Effects of the fruit of Telfairia occidentalis on some biomolecules in rat.

The effects of the ethanolic fruit extract of T. occidentalis on some enzymes and biochemical parameters were evaluated in rats. 100, 500 and 1000 mg kg(-1) of the extract were administered orally and once daily to three different groups of rats, respectively, for 28 days. The fourth group which served as control received distilled water only. On the 29th day, the rats which had been fasted overnight were dissected under chloroform anaesthesia and blood was collected directly from their hearts. The blood was allowed to clot and centrifuged to obtain the serum which was kept in a refrigerator at -4 degrees C until used for analysis. Appropriate Commercial kits (Randox Laboratories, U.K.) were used to evaluate the serum activity or concentration of the following parameters:alanine and aspartate transaminases, alkaline phosphatase, cholesterol, triglycerides, creatinine, high density lipoproteins, total and conjugated bilirubin and total proteins. The fruit extract of the plant significantly elevated the serum concentrations of cholesterol, triglycerides, total proteins, at the three dose levels. The 500 and 1000 mg kg(-1) doses increased the concentrations of HDL and conjugated bilirubin. While only 100 and 500 mg kg(-1) doses of the extract reduced the level of total bilirubin. The hypercholesterolemic, hyperproteinemic, hypertriglyceridemic and hyper conjugated bilirubinemic effect of this extract coupled with the increased activity of alkaline phosphatase suggest that the fruit of Telfaira occidentalis may not be safe for consumption. This is quite contrary to the nutritional usage of the leaf and seed of this plant.

Hypoglycemic effect of the seed extract of Telfairia occidentalis in rat.
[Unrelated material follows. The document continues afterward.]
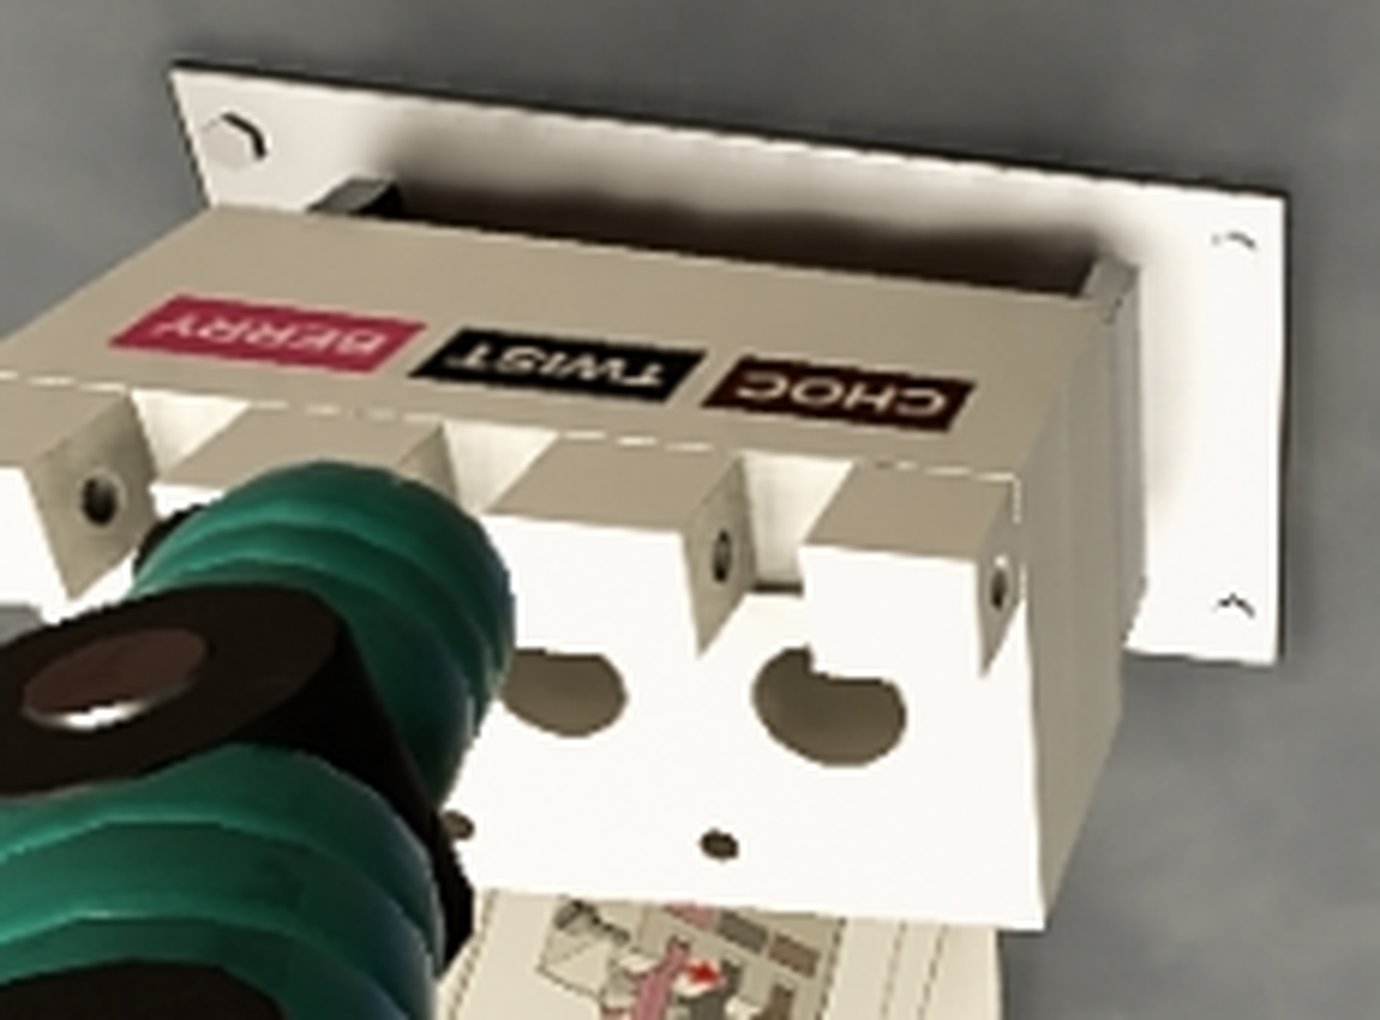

The blood glucose lowering effect of the ethanolic extract of the seed of Telfaria occidentalis in normoglycemic, alloxan-diabetic and glucose loaded rats was determined. Ethanolic extract of the seed of Telfairia occidentialis was administered at two dose levels (100 and 250 mg kg(-1)) to both normoglycemic and alloxan diabetic Wilstar albino rats. Blood was collected from the tail vein of the rats at 1, 2 and 4 h. Oral Glucose Tolerance Test (OGTT) was carried out by administering 100 and 250 mg kg(-1) of the extract to glucose loaded rats (1 g kg(-1)) and blood was collected from the tail vein of rats at 0, 15, 30, 45 and 60 min. Blood glucose level was determined using a glucometer. Standard methods were used for phytochemical screening of the extract. The results showed that 100 mg kg(-1) ethanolic extract of seed of T. occidentalis reduced blood glucose concentration significantly only in the alloxan diabetic and not in the normoglycemic rats. 250 mg kg(-1) extract did not show this effect. The extract did not affect the oral glucose tolerance of rats when administered simultaneously or 1 h before glucose loading. Phytochemical screening indicated the presence of alkaloids, steroids, tannins and terpenes. It could be concluded that the ethanolic extract of the seed of Telfairia occidentalis possesses hypoglycemic effect in alloxan diabetic rats and could be useful in the ethnotherapy of type 2 diabetes.